A fornight ago Prime Minister Keir Starmer was at the NATO summit assuring fellow world leaders that his commitment to raise defence spending to 2.5 per cent of GDP was “cast iron”. Last week defence secretary John Healey employed former NATO secretary-general Lord Robertson to lead a review warning of a “deadly quartet of nations increasingly working together” – Russia, China, Iran and North Korea. And this week head of the army General Sir Roly Walker warned that the country must be ready to fight a war within three years, such is the scale of aggression from Putin.

This is a threat to our values and our people that requires major, sustained investment in the defence of the realm – a degree of focus not seen since the height of the Cold War in which the West was threatened by the spectre of communism. Yet this enormous, existential competing priority figure did not figure at all in the debate over whether the Treasury should immediately commit to the estimated £3.4 billion long term cost of reversing the benefit.

This is not a trivial sum.
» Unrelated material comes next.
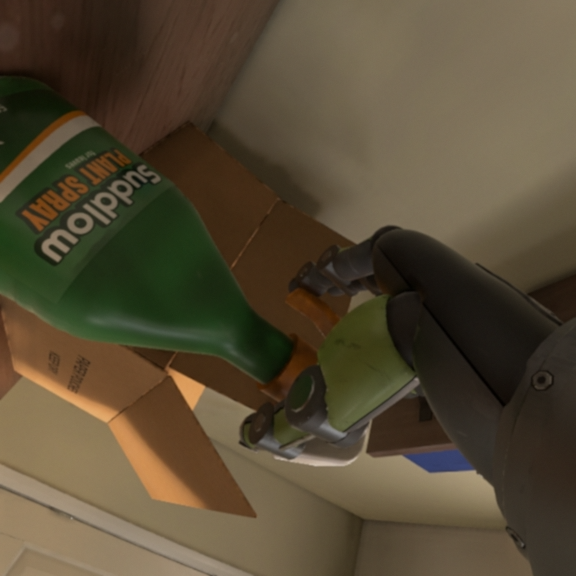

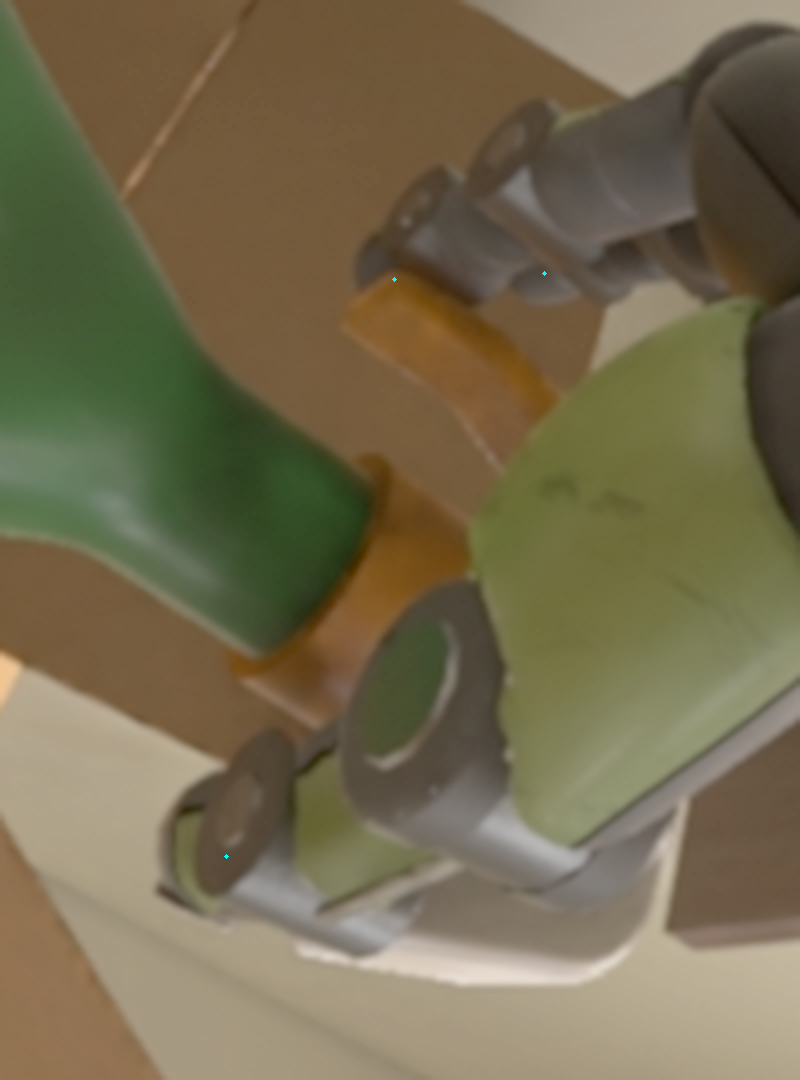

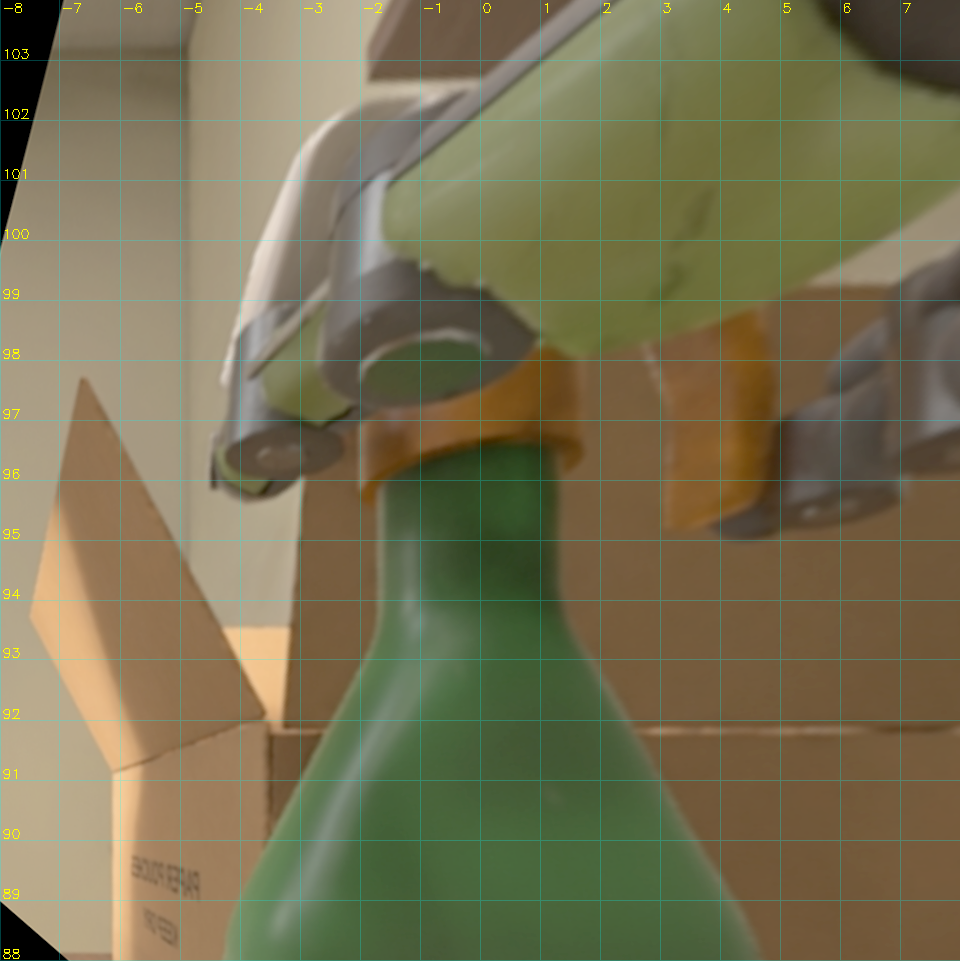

Figures supplied to me by the House of Lords Library for the King’s Speech debate yesterday (Thursday) shows that the government could hit its 2.5 per cent by 2028 – two years earlier than the last Tory government planned - if it chose to spend on defence the amount that it would cost to scrap the two-child benefit child.

The trade-off described above may not be quite as simple as that. And certainly, they are not an easy or comfortable set of choices to make. But this group of Labour leaders cannot wish away the terrifying global environment in which they have been given the responsibility of governing.

These domestic demands will continue to arise.  But they should not be placed ahead of the crucial mission to build up our security. It is ultimately up to Prime Minister Keir Starmer and Chancellor Rachel Reeves to remind their MPs of the words of the party’s manifesto: ‘Labour’s first duty in government will be to keep our country safe’.